Many different beta-lactams, including broad spectrum, have been studied in vitro and in vivo with positive results. The growing evidence for combination therapy may hinder antimicrobial stewardship efforts that seek to de-escalate unnecessary broad-spectrum coverage when S. aureus is identified. In severe or life-threatening cases of bacteremia, continuation of a beta-lactam may ultimately be warranted until achieving negative blood cultures. A more practical solution might be de-escalating the broad-spectrum beta-lactam to a narrower spectrum beta-lactam when S. aureus is identified, a recommendation already proposed due to the superior activity of beta-lactams when susceptible. 32
This report is limited to a single case. It is possible that the previous therapies needed more time to be effective. To account for this, we utilized blood culture time to positivity (TTP) as a marker of therapeutic response in persistent bacteremia.One case reported persistent MRSA bacteremia lasting greater than 30 days in which TTP did not change with appropriate antibiotics. 33 A subsequent study by the authors included 87 patients with persistent bacteremia and demonstrated that patients with repeat blood cultures with TTPs not increasing by at least 50% had worse outcomes. 34 Another study demonstrated that patients who had decreases in the TTPs on follow-up blood cultures experienced a higher 30-day mortality. 35 TTP versus the day of therapy in our case is plotted in Figure 1. While initially the TTP did increase (days 1 and 3 versus day 5), the TTP prior to the therapeutic change was decreasing (day 23 versus day 28), suggesting a lack of response prior to switching to nafcillin/vancomycin combination.

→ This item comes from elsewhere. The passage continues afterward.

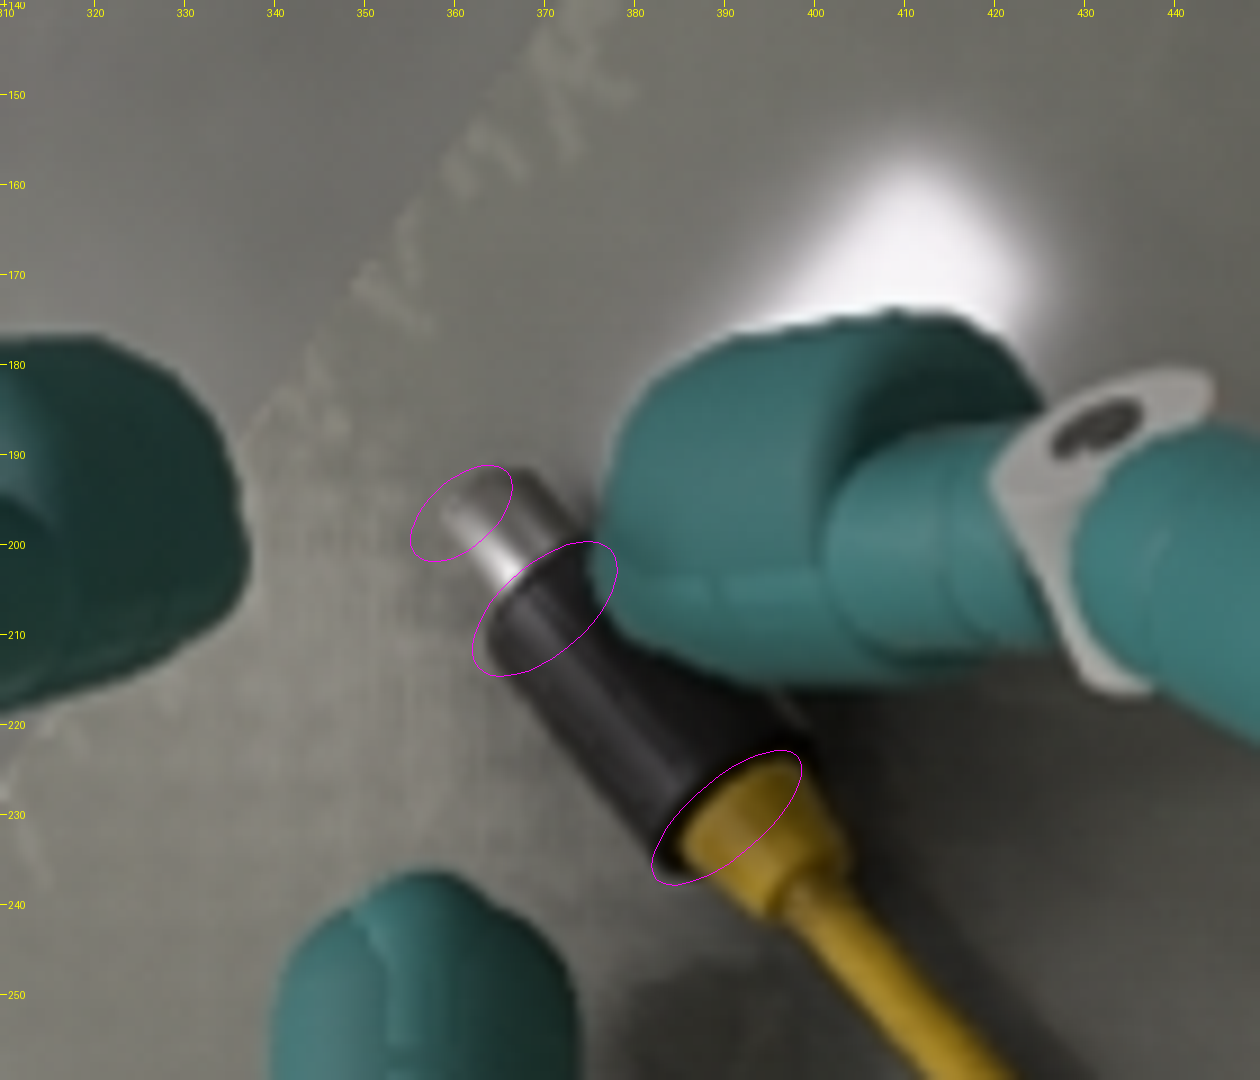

Antibiotic regimens and corresponding time to blood culture positivity, measured from collection to alarm on BacT/ALERT® 3D automated microbial detection system.

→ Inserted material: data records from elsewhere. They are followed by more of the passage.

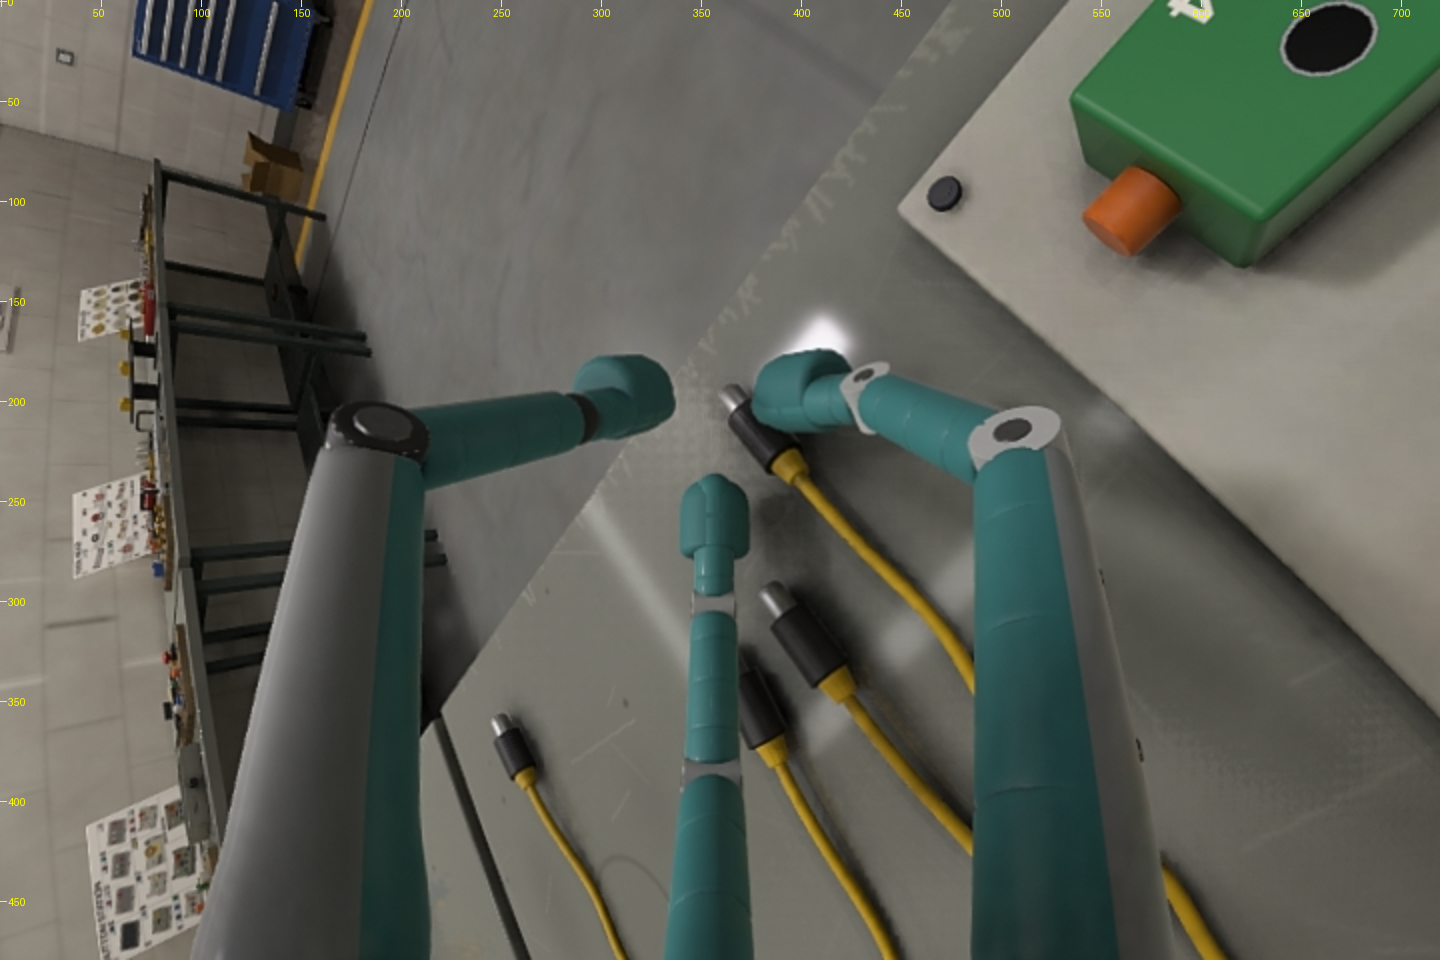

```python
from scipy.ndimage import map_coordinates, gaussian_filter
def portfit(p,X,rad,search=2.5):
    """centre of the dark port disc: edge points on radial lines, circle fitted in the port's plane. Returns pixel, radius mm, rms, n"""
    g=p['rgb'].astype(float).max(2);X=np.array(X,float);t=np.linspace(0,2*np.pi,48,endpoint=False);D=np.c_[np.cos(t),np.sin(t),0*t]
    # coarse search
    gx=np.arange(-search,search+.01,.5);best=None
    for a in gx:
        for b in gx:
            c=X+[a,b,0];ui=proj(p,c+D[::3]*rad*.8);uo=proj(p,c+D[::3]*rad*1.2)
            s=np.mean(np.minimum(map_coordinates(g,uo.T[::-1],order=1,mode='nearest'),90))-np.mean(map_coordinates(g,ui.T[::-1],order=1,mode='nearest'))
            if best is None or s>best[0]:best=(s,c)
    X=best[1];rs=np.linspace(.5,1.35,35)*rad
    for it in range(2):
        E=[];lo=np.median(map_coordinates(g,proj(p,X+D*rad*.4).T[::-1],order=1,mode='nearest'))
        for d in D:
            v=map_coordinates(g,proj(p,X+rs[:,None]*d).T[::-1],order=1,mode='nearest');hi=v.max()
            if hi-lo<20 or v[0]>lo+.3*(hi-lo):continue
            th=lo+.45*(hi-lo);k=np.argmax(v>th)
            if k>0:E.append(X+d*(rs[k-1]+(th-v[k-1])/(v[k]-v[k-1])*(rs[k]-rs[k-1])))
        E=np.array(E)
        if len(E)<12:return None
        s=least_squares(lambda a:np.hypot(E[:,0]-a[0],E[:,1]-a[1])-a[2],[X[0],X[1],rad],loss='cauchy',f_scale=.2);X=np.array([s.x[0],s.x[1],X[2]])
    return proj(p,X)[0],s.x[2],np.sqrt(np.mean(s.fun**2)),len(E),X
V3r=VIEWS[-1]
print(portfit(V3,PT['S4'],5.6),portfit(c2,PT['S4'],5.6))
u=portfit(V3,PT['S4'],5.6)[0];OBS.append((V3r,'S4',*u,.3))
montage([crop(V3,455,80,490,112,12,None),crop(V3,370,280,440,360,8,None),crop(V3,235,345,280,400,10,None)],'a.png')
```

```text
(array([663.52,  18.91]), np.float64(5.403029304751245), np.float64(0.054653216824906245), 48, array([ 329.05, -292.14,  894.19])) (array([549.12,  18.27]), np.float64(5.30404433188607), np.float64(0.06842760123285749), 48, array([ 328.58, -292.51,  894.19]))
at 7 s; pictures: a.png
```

In addition to subtherapeutic dosing, other limitations include lack of an identified initial source and no test for hetero-resistant vancomycin intermediate Staphylococcus aureus (hVISA) or other resistance mutations. Recent and ongoing clinical trials have targeted initial combination therapy and measure time to blood culture negativity. It is unlikely that any robust clinical trials will ever be conducted for persistent MRSA bacteremia due to the infrequency and severity of cases. A prospective study seeking to compare salvage regimens would likely have to be an extensive collaboration of multiple large academic medical centers to obtain enough patients to draw any meaningful conclusions. Given the limitations in conducting prospective trials, case reports and case series are crucial in establishing a body of evidence regarding optimal treatment options.
Conclusion
Nafcillin/vancomycin combination resulted in clearance of persistent MRSA bacteremia within 3 days after initiation after failure of vancomycin monotherapy, daptomycin monotherapy, and daptomycin plus gentamicin combination therapy. Current literature demonstrates fewer treatment failures when combination therapy used initially. However, the optimal regimen for treatment failure, namely daptomycin failure, has yet to be determined. This case report supports the necessity for further in vivo research evaluating similar combinations as salvage therapy when standard treatment fails.